Private key 2: 896c9dcfea9659ea00bfc1ddd97c98271febc873119babd25d25de4ac46968b8Public key 2: 01026c76c9a917726c83f8748301e39bb34553b59f1877281085cafae9e2ea9499837e91ef55b8f7657ce38bec5c343213f43b96385ad78fbcc298484d1f8aab3e51f60ab4206045f5754c520bb89196ca0844f04d0cd69fceb790996fc9502ee546af481174870c448d16ada3c1893a8f460cbd0bca90fee75cdb8bae066e8e4dSignature (sigma2): 48385fd0e9f6b1a97ddc1a408bad6e806bae49b13121d84a0e07d5d4ec59fb8c5d594dcb5b56e2b961ea750c5b7096423de7ba86b72e60ba4730246b04ccb5c8Signature aggregated: 00000000000000000000000000000000000000000000000000000000000000000000000000000000000000000000000000000000000000000000000000000000Public key aggregated: 00Aggregated Signature verified!
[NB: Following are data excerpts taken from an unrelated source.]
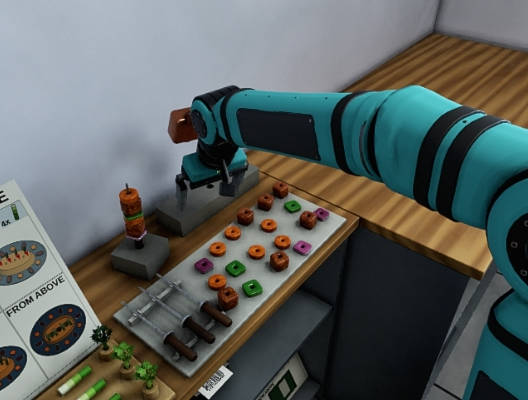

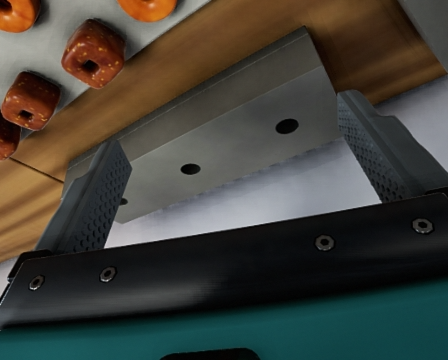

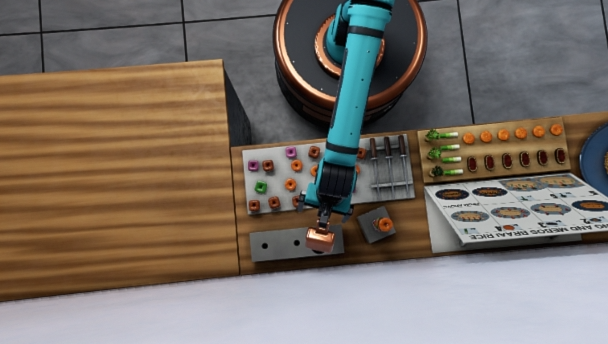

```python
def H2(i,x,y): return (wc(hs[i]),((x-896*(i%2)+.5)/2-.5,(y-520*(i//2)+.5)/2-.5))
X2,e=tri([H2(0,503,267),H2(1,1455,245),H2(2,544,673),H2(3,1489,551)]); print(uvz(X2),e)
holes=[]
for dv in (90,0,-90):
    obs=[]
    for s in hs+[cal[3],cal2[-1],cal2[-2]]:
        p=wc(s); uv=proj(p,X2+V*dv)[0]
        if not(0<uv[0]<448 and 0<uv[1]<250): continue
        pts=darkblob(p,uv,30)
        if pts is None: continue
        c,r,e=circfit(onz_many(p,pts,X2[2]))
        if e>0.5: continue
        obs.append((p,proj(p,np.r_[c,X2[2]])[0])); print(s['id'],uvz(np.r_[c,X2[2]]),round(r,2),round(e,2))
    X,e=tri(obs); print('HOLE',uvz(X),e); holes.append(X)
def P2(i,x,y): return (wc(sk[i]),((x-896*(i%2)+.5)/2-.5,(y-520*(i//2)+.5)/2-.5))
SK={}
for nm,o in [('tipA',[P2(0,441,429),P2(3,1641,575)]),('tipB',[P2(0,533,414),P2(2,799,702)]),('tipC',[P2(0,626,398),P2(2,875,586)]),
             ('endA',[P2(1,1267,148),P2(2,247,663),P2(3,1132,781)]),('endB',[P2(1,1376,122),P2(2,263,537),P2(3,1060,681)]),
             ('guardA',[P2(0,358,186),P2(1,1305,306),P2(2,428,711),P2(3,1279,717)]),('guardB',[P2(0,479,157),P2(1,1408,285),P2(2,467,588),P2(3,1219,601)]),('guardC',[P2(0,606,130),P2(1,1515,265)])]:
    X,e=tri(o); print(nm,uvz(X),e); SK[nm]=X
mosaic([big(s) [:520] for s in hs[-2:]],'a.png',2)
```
We can see that Eve has taken Bob’s public key, and has no idea about the message she is signing. She then creates a negative value of his value and passes that with the negative value of the signature. When Trent checks the signature, it looks like both Bob and Eve have signed for the message. Perhaps this might be to transfer some cryptocurrency from Bob to Eve?

Conclusions

And, so, watch out for that pesky zero value. It is there, and can’t be ignored!